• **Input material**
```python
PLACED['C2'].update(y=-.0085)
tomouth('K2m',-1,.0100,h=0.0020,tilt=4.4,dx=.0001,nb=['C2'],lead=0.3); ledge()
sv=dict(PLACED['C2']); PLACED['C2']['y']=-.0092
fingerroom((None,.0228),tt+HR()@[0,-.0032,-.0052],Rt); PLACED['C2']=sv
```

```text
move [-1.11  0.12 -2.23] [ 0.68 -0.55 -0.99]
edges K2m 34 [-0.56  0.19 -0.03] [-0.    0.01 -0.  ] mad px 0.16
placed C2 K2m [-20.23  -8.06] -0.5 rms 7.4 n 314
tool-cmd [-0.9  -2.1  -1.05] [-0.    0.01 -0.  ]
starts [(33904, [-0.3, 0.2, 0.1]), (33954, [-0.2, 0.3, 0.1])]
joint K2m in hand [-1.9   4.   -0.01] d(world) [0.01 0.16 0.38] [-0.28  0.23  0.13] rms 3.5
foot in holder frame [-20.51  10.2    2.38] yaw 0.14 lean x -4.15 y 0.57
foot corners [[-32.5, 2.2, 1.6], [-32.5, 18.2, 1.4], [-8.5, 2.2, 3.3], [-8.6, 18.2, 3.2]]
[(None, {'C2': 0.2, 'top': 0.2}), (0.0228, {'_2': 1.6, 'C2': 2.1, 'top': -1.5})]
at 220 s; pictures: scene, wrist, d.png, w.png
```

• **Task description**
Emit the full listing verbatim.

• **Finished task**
```python
PLACED['C2'].update(y=-.0085)
tomouth('K2m',-1,.0100,h=0.0020,tilt=4.4,dx=.0001,nb=['C2'],lead=0.3); ledge()
sv=dict(PLACED['C2']); PLACED['C2']['y']=-.0092
fingerroom((None,.0228),tt+HR()@[0,-.0032,-.0052],Rt); PLACED['C2']=sv
```

```text
move [-1.11  0.12 -2.23] [ 0.68 -0.55 -0.99]
edges K2m 34 [-0.56  0.19 -0.03] [-0.    0.01 -0.  ] mad px 0.16
placed C2 K2m [-20.23  -8.06] -0.5 rms 7.4 n 314
tool-cmd [-0.9  -2.1  -1.05] [-0.    0.01 -0.  ]
starts [(33904, [-0.3, 0.2, 0.1]), (33954, [-0.2, 0.3, 0.1])]
joint K2m in hand [-1.9   4.   -0.01] d(world) [0.01 0.16 0.38] [-0.28  0.23  0.13] rms 3.5
foot in holder frame [-20.51  10.2    2.38] yaw 0.14 lean x -4.15 y 0.57
foot corners [[-32.5, 2.2, 1.6], [-32.5, 18.2, 1.4], [-8.5, 2.2, 3.3], [-8.6, 18.2, 3.2]]
[(None, {'C2': 0.2, 'top': 0.2}), (0.0228, {'_2': 1.6, 'C2': 2.1, 'top': -1.5})]
at 220 s; pictures: scene, wrist, d.png, w.png
```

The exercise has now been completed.